Холли лежит в пижаме поверх своей постели и торопливо списывает у Джулии математику, разбрасывая там и сям мелкие ошибки для правдоподобности.

– Чего так?

– Да потому что лучше уж иголки под ногти, чем втискиваться в идиотское платье с идиотской микро-мини-юбкой и идиотским глубоким декольте, даже если бы у меня и водилось такое барахло, которого у меня, разумеется, нет и никогда не будет. Вот почему.

– Но придется пойти, – замечает со своей кровати Джулия, не поднимая головы от книжки.

– Не пойду.

– Если не пойдешь, тебя погонят к сестре Игнатиус и она начнет спрашивать, не потому ли ты не хочешь идти, что пережила насилие в детстве, а когда ты скажешь, что нет, конечно, она скажет, что тебе необходимо заняться собственной самооценкой.

Бекка резко садится на кровати, обхватывает руками колени – взведенный раскрасневшийся комок ярости.

– У меня все в порядке с самооценкой. У меня настолько высокая самооценка, что я не намерена носить идиотскую одежду только потому, что такое носят все.

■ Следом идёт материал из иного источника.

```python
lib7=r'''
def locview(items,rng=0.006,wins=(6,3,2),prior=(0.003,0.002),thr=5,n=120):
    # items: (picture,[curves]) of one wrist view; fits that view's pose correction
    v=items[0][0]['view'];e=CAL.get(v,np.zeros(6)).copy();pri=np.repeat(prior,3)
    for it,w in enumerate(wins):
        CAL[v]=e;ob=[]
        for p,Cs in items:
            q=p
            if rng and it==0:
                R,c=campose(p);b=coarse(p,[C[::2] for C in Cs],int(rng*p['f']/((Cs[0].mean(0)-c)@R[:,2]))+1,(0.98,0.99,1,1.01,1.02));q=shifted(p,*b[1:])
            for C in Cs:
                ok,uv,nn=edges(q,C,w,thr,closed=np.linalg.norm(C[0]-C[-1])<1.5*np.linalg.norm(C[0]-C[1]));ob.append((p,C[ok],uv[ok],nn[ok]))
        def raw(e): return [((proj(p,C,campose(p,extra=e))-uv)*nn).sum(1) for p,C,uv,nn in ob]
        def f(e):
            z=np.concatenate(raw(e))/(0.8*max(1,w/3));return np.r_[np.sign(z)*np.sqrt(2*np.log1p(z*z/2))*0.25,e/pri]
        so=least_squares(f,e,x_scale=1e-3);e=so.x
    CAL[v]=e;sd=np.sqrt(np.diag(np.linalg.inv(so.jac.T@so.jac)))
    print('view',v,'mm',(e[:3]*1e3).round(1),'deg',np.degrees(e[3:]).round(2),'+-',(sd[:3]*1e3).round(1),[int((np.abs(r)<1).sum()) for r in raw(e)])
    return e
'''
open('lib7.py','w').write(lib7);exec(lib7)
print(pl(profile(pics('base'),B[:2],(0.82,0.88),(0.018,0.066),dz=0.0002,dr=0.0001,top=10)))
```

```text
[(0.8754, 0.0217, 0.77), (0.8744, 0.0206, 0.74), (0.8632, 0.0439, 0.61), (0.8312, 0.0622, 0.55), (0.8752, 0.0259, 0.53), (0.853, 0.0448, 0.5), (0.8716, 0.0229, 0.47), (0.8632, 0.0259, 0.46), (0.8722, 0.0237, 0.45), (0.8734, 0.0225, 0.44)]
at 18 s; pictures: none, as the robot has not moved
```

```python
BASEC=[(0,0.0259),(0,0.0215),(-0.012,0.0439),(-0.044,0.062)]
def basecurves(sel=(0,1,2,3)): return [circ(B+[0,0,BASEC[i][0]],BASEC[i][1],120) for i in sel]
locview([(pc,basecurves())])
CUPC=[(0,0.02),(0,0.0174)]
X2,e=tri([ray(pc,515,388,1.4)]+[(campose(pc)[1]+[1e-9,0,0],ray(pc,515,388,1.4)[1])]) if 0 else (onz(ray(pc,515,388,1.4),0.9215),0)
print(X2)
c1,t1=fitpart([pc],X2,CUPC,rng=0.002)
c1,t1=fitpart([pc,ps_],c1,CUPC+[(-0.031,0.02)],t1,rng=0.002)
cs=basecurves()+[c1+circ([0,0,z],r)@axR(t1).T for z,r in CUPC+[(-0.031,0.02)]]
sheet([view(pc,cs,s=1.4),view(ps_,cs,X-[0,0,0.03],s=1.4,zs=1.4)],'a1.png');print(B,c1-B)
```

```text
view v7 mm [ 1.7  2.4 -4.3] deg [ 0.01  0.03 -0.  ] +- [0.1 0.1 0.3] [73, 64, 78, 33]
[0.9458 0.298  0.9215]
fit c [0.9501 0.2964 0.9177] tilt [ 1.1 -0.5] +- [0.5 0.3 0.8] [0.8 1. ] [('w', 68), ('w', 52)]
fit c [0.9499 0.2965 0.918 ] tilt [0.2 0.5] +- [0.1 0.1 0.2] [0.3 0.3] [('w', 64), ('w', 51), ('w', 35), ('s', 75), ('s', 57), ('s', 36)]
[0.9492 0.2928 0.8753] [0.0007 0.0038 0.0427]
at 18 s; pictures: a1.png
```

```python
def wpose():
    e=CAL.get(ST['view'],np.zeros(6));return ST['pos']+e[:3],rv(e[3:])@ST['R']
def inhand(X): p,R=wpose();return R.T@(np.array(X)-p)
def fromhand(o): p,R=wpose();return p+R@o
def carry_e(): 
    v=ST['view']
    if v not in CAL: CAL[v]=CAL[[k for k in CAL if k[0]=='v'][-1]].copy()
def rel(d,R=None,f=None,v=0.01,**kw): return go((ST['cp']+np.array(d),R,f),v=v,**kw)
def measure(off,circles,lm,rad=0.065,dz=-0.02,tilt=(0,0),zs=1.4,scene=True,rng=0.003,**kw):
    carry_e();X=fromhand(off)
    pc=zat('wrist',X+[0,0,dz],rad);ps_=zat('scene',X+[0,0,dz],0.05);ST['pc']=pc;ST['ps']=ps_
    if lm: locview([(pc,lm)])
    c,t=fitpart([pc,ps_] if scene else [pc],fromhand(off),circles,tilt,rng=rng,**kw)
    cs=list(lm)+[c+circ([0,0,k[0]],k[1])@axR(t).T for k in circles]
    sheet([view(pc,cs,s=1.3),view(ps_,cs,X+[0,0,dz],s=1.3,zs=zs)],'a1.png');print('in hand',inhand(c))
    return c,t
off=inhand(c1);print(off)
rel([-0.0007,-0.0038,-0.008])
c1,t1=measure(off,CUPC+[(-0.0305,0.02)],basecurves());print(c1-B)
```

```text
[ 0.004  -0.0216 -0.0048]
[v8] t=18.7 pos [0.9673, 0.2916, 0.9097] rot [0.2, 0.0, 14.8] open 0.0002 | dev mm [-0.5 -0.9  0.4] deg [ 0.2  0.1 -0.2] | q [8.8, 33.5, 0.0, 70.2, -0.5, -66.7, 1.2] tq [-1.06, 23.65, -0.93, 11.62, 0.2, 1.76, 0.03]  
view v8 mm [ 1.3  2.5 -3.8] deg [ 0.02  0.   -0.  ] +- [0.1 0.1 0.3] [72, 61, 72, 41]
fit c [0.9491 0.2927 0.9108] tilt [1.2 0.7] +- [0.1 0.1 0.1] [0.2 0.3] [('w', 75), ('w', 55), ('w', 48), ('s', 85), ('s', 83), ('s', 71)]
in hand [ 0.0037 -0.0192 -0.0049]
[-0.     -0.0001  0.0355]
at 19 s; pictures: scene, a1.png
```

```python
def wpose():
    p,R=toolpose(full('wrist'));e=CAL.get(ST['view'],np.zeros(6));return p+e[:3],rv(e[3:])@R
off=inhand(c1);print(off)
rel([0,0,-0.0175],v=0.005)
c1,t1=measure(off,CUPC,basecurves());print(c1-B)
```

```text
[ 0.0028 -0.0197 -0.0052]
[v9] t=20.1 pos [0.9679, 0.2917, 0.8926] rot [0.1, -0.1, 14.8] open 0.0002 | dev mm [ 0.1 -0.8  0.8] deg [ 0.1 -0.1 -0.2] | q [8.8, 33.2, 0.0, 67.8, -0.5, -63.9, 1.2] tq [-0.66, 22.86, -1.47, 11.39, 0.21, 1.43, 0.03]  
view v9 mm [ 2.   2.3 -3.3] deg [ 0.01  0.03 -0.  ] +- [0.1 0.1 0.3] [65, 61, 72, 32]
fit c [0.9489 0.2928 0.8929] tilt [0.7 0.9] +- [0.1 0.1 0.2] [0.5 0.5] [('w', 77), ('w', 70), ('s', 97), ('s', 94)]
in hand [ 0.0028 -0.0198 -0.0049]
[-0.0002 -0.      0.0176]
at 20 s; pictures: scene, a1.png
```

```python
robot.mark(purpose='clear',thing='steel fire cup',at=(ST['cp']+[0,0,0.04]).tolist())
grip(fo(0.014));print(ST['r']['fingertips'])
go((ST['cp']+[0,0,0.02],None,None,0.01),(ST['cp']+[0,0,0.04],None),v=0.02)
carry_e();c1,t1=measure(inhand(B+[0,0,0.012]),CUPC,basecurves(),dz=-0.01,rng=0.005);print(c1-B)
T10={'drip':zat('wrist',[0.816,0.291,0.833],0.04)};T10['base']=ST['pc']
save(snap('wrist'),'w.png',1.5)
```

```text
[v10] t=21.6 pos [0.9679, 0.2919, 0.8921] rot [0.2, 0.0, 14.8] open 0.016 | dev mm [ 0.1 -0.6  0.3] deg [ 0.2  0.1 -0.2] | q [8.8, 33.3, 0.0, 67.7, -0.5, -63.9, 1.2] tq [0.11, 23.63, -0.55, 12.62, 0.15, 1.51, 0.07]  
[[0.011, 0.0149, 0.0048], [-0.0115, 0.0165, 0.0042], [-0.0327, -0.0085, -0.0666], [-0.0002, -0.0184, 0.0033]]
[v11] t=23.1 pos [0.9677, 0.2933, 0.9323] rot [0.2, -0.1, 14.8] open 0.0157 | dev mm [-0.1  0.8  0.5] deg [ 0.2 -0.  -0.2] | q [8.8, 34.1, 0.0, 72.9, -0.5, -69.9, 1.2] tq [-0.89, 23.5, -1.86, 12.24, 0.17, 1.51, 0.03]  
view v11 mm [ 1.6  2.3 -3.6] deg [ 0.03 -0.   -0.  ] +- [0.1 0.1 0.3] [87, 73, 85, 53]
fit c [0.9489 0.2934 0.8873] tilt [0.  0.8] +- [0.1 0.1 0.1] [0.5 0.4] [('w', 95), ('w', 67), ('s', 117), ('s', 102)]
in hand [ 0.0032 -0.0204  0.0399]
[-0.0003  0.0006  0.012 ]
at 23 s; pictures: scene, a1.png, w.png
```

– Эй, полегче на поворотах. Мое платье совсем не идиотское. – У Джулии роскошное обтягивающее платье, черное в алый горошек, она несколько месяцев копила на него и купила на распродаже всего пару недель назад. Это самая крутая вещь в ее жизни, и, надо признать, ей действительно нравится, как она в нем выглядит.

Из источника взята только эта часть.